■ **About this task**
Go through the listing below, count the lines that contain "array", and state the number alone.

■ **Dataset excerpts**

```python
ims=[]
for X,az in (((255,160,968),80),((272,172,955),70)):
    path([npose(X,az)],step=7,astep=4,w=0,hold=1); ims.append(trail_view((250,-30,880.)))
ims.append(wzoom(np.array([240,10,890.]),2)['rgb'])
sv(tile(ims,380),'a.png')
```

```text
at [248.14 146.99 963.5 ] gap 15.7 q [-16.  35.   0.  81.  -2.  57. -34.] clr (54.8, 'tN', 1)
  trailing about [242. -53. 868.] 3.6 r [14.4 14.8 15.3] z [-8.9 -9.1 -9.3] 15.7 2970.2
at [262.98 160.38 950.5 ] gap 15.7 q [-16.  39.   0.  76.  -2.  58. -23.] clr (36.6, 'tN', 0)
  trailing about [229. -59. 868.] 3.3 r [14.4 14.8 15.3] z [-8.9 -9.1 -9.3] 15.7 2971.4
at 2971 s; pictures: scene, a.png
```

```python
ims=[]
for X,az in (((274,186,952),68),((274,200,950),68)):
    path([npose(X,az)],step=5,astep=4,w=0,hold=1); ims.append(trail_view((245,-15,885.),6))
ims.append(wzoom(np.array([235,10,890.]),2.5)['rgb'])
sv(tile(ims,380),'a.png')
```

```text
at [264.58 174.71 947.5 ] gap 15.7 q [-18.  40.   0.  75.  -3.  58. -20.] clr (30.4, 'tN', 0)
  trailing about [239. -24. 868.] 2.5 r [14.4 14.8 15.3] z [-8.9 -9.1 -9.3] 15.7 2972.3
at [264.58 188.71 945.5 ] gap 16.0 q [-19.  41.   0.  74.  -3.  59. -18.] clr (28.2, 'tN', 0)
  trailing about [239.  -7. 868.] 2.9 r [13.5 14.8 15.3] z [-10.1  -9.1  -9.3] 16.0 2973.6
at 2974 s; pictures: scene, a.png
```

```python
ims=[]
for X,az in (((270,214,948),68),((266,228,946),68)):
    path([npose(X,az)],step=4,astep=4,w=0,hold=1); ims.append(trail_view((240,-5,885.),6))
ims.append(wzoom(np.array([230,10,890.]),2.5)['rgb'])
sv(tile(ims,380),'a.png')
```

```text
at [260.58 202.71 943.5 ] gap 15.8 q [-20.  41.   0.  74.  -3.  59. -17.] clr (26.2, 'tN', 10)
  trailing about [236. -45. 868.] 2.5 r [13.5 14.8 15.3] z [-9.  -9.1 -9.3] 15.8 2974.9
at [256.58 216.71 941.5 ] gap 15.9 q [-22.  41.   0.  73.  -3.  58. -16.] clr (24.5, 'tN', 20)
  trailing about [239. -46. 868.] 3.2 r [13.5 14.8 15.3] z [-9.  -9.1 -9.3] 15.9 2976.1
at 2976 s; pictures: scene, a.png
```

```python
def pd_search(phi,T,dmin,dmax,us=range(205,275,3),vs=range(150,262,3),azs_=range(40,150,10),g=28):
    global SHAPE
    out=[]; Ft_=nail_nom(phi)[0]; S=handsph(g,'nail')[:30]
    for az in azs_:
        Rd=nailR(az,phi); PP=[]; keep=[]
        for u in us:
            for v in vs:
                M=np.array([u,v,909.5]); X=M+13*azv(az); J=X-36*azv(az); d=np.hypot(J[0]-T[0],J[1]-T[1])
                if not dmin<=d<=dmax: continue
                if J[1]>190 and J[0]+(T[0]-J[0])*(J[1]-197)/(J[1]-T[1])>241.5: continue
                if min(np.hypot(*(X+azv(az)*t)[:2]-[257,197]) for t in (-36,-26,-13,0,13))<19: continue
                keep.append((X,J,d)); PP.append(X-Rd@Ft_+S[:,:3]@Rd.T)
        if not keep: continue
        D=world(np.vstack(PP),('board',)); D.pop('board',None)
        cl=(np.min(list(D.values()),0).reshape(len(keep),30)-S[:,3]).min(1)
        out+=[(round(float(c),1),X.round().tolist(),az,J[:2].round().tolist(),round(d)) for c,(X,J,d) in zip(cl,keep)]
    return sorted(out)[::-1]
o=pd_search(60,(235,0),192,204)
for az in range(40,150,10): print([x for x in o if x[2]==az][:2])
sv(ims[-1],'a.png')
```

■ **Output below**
4